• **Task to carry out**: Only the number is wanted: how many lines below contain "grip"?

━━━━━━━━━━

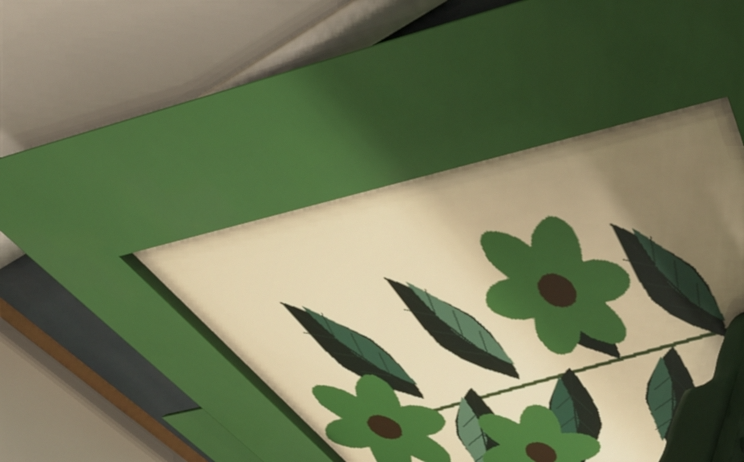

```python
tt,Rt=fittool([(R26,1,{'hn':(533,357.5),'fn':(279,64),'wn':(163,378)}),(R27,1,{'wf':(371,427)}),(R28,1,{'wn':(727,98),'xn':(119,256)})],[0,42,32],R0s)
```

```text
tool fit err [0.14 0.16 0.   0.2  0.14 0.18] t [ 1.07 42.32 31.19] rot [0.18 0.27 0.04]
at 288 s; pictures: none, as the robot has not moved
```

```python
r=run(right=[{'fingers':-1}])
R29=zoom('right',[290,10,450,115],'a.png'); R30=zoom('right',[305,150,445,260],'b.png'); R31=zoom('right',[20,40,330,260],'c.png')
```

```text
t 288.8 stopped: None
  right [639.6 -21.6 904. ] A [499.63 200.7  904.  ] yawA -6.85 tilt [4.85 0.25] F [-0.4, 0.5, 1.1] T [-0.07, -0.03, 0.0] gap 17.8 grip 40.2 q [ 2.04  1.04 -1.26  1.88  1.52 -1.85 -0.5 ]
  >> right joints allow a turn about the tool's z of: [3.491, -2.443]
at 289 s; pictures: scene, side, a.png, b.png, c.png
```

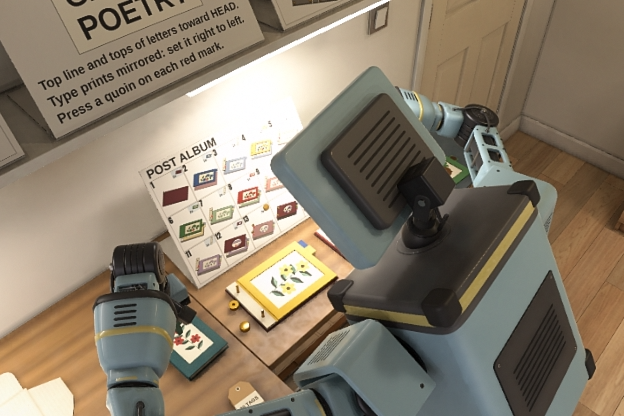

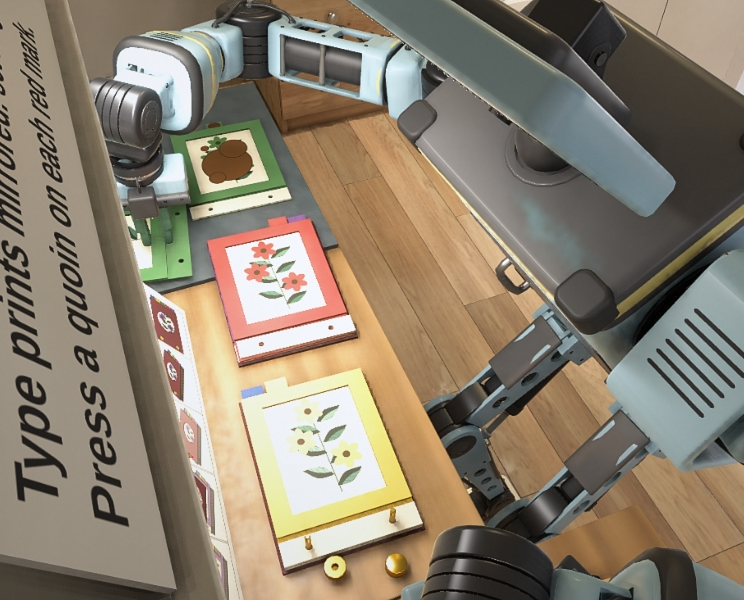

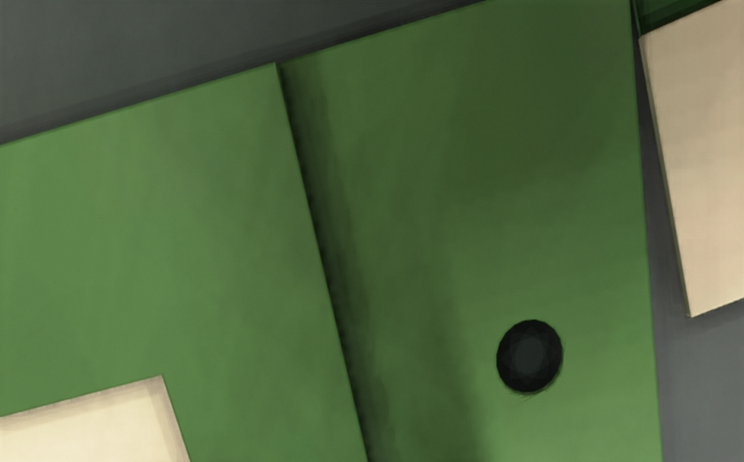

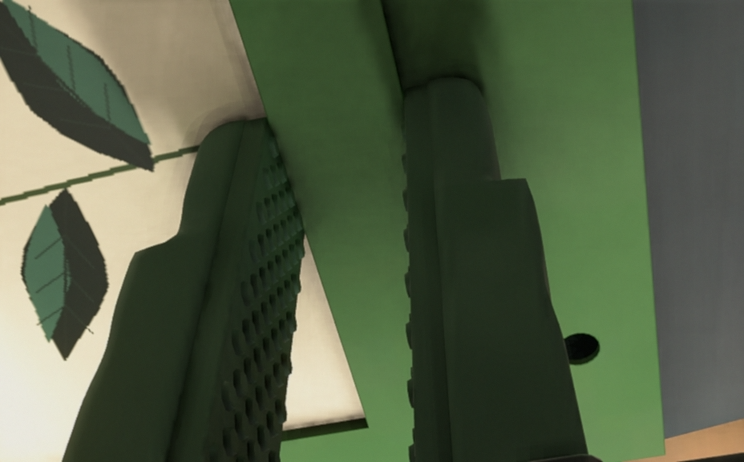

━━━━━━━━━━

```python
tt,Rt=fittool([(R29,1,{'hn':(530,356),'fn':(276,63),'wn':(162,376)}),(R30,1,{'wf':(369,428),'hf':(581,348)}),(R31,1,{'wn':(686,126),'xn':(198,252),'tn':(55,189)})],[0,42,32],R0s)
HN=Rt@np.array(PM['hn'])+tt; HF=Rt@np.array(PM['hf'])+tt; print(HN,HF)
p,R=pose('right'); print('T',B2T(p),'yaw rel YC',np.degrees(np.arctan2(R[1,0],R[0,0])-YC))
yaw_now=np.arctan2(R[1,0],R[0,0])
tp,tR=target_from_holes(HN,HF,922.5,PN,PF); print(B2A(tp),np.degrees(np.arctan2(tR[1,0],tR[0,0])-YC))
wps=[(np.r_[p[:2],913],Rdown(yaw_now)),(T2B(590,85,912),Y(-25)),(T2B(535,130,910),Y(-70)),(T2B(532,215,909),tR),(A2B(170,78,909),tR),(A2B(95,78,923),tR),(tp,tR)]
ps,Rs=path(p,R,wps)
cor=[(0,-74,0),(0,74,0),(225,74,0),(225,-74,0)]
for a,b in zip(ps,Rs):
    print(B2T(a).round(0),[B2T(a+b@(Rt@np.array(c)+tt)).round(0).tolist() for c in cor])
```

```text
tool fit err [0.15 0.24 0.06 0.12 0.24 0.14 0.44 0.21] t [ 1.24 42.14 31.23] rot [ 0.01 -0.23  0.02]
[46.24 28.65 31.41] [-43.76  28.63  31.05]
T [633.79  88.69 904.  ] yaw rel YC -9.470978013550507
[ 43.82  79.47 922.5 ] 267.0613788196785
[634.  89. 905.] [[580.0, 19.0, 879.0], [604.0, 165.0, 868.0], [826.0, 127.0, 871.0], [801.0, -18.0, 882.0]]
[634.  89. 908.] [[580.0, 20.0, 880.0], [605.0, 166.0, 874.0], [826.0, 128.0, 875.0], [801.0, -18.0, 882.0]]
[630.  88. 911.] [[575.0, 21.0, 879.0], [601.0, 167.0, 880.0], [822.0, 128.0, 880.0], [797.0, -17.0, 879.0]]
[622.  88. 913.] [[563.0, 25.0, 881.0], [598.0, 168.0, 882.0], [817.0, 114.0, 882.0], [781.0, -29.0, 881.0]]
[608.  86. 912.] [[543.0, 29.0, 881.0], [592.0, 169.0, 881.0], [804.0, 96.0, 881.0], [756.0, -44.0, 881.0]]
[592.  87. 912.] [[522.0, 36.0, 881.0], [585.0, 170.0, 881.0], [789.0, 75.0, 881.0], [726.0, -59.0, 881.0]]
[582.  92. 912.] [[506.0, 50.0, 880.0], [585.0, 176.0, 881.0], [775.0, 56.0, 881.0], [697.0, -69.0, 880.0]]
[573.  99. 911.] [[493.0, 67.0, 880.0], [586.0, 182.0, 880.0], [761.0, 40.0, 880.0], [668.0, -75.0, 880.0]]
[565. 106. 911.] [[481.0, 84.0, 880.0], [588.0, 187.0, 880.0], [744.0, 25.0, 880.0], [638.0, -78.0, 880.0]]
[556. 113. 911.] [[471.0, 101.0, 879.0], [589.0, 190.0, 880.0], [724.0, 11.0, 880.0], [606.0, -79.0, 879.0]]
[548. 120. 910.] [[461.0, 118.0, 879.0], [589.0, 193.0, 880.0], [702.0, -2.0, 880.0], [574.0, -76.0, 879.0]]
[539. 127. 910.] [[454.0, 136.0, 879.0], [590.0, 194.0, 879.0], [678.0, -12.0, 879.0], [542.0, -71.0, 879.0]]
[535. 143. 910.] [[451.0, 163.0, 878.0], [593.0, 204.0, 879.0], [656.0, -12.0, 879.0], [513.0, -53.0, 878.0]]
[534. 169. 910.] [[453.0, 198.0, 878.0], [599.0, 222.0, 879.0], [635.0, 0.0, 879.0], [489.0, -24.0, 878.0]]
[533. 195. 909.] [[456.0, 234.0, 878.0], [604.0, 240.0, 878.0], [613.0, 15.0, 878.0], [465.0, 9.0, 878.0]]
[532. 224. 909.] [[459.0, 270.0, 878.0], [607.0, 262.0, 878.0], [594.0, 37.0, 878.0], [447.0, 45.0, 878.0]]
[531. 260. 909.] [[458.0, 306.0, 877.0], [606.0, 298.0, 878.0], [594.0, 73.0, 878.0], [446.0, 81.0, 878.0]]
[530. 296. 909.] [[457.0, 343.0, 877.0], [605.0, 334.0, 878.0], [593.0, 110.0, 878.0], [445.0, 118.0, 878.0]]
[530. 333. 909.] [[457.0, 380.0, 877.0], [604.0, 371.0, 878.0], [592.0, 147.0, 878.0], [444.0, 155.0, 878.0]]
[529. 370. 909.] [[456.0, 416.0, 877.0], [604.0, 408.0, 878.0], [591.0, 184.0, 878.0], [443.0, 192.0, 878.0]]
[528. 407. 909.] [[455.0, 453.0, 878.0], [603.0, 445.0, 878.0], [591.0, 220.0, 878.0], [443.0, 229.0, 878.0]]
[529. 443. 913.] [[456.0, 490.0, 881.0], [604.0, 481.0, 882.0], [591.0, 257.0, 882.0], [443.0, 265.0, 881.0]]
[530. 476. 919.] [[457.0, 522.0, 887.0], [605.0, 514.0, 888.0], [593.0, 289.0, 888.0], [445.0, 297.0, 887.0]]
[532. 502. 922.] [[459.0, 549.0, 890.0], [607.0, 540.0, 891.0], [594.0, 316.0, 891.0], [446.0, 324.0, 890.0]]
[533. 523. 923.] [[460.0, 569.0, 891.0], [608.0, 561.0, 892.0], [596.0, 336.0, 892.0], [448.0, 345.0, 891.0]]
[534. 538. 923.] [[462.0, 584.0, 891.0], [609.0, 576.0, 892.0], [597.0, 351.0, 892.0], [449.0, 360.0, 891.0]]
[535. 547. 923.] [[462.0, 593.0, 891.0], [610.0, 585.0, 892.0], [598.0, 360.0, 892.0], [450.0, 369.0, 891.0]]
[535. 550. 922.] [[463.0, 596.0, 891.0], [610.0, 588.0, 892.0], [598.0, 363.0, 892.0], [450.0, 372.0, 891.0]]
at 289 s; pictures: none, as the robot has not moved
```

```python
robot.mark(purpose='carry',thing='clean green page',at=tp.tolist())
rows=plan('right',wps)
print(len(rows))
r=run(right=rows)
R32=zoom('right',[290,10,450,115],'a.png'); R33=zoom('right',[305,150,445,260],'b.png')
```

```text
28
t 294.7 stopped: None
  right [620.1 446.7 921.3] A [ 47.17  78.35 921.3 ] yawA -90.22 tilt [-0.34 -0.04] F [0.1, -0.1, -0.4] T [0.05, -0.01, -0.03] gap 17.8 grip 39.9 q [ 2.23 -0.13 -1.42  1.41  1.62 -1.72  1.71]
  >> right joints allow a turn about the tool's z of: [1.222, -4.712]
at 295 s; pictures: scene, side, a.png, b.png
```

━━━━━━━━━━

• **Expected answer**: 2